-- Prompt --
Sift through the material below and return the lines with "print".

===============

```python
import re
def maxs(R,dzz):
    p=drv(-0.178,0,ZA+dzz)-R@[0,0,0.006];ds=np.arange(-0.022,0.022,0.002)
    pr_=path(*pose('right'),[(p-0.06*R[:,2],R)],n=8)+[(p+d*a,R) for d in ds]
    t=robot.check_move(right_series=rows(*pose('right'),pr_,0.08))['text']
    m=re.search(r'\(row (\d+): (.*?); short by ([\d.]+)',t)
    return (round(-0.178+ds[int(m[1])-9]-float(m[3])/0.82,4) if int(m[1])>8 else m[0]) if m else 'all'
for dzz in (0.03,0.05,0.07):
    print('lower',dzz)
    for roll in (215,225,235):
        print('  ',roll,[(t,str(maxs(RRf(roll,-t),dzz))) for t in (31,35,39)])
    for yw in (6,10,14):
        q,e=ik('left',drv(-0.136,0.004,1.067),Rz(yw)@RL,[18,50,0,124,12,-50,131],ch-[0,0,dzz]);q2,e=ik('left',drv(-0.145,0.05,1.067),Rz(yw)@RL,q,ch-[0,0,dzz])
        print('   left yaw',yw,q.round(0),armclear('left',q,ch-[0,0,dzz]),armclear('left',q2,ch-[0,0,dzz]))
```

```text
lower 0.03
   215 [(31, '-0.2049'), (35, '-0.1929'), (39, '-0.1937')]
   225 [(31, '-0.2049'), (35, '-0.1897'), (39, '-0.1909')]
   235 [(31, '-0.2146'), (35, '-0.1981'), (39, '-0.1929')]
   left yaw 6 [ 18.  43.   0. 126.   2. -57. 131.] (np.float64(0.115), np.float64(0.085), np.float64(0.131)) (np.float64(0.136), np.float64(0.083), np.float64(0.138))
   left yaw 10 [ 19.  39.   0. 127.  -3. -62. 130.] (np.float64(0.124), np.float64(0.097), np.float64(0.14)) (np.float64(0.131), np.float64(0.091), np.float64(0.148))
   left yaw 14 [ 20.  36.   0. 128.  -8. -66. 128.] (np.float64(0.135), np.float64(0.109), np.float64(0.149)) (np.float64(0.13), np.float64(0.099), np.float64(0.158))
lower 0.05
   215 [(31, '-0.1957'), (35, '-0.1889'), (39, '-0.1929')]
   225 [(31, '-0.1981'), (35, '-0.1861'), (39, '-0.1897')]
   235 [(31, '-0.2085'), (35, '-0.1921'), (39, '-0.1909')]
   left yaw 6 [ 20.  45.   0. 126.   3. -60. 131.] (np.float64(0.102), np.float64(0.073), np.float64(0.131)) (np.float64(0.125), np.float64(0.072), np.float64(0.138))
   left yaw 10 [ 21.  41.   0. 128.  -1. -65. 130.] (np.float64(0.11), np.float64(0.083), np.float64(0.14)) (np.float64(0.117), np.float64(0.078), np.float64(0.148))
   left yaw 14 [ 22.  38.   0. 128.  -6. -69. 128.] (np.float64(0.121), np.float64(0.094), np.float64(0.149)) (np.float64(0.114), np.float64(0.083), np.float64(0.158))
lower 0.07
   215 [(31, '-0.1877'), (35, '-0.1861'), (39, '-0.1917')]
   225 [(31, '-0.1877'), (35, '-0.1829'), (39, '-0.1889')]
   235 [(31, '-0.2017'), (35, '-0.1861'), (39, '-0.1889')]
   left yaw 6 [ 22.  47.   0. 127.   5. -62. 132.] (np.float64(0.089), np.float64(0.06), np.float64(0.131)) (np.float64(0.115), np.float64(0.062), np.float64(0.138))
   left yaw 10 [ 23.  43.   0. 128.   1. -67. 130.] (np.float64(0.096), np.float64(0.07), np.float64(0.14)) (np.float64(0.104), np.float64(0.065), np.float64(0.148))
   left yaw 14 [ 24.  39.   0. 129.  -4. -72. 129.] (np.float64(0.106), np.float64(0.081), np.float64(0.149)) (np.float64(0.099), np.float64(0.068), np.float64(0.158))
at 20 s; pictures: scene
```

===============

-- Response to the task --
    print('lower',dzz)
        print('  ',roll,[(t,str(maxs(RRf(roll,-t),dzz))) for t in (31,35,39)])
        print('   left yaw',yw,q.round(0),armclear('left',q,ch-[0,0,dzz]),armclear('left',q2,ch-[0,0,dzz]))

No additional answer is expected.